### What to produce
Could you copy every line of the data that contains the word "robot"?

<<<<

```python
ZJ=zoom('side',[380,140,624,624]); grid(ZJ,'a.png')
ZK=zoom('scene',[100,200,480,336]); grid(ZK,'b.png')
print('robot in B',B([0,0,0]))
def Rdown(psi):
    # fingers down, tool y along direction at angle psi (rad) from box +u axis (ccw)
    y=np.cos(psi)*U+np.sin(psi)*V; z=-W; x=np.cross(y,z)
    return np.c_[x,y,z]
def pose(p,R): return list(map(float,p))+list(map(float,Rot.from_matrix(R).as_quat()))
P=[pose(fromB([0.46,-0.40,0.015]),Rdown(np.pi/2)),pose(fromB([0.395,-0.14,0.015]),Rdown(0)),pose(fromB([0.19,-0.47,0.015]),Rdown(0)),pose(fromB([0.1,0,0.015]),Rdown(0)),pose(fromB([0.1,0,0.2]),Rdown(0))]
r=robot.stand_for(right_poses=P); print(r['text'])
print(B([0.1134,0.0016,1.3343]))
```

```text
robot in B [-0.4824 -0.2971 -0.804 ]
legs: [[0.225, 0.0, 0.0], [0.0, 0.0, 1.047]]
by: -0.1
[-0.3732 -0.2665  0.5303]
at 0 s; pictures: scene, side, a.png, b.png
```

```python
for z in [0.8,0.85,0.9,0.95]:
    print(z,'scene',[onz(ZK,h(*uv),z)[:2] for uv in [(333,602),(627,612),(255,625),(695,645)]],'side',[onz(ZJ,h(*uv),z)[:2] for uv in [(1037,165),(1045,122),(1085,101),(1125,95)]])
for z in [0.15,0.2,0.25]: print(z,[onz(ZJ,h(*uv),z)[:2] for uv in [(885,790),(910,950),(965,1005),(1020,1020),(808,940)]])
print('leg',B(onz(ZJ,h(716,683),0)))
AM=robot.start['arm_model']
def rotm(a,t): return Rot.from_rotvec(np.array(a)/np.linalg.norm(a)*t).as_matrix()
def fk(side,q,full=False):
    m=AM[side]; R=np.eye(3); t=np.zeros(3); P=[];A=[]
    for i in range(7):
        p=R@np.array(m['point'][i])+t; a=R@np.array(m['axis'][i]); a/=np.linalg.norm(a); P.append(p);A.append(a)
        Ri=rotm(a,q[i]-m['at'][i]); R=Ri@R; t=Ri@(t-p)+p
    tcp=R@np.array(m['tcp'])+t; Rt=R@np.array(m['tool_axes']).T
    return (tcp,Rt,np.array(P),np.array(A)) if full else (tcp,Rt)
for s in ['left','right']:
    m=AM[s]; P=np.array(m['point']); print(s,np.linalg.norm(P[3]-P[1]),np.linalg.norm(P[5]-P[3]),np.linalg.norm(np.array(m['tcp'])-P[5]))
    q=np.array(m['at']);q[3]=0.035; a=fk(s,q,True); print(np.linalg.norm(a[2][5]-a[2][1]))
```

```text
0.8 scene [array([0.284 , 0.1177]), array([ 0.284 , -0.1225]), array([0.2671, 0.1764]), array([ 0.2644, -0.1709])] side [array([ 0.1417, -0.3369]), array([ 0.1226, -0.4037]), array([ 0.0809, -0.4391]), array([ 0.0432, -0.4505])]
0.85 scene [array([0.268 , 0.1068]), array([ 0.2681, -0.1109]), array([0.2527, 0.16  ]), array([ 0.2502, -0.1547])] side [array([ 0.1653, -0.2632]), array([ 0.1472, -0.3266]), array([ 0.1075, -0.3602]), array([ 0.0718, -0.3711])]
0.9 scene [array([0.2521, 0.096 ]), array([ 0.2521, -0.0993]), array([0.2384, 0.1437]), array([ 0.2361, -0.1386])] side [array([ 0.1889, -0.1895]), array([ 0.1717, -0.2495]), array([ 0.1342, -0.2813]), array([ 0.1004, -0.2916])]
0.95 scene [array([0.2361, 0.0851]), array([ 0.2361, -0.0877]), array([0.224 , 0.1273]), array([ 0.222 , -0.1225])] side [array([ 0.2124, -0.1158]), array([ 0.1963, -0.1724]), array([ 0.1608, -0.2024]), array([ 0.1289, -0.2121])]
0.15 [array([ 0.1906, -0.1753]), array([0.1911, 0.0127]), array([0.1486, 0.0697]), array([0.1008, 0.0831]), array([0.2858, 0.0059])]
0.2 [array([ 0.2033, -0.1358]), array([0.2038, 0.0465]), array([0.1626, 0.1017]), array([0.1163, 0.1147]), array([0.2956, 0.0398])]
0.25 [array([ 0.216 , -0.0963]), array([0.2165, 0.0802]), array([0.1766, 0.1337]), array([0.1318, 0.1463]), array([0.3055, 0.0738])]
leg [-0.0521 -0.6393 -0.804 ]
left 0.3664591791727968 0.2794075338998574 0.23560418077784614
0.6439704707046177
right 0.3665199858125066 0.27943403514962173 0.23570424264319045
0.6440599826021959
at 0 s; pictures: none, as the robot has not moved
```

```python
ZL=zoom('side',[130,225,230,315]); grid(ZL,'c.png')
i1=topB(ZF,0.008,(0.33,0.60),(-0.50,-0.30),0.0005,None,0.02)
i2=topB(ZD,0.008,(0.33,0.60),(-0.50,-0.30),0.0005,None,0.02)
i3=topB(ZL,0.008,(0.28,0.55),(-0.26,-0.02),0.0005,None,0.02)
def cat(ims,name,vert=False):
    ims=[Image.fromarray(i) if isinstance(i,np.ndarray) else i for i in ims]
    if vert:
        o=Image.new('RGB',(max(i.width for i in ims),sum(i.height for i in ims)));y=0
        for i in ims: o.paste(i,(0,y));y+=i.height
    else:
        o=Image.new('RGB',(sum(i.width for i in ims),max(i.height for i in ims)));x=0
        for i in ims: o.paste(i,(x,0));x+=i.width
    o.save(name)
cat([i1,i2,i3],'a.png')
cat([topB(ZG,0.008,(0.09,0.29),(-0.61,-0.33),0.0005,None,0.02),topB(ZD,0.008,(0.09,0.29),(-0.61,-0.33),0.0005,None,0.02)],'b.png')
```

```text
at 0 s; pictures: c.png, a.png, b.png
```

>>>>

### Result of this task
print('robot in B',B([0,0,0]))
r=robot.stand_for(right_poses=P); print(r['text'])
robot in B [-0.4824 -0.2971 -0.804 ]
AM=robot.start['arm_model']
at 0 s; pictures: none, as the robot has not moved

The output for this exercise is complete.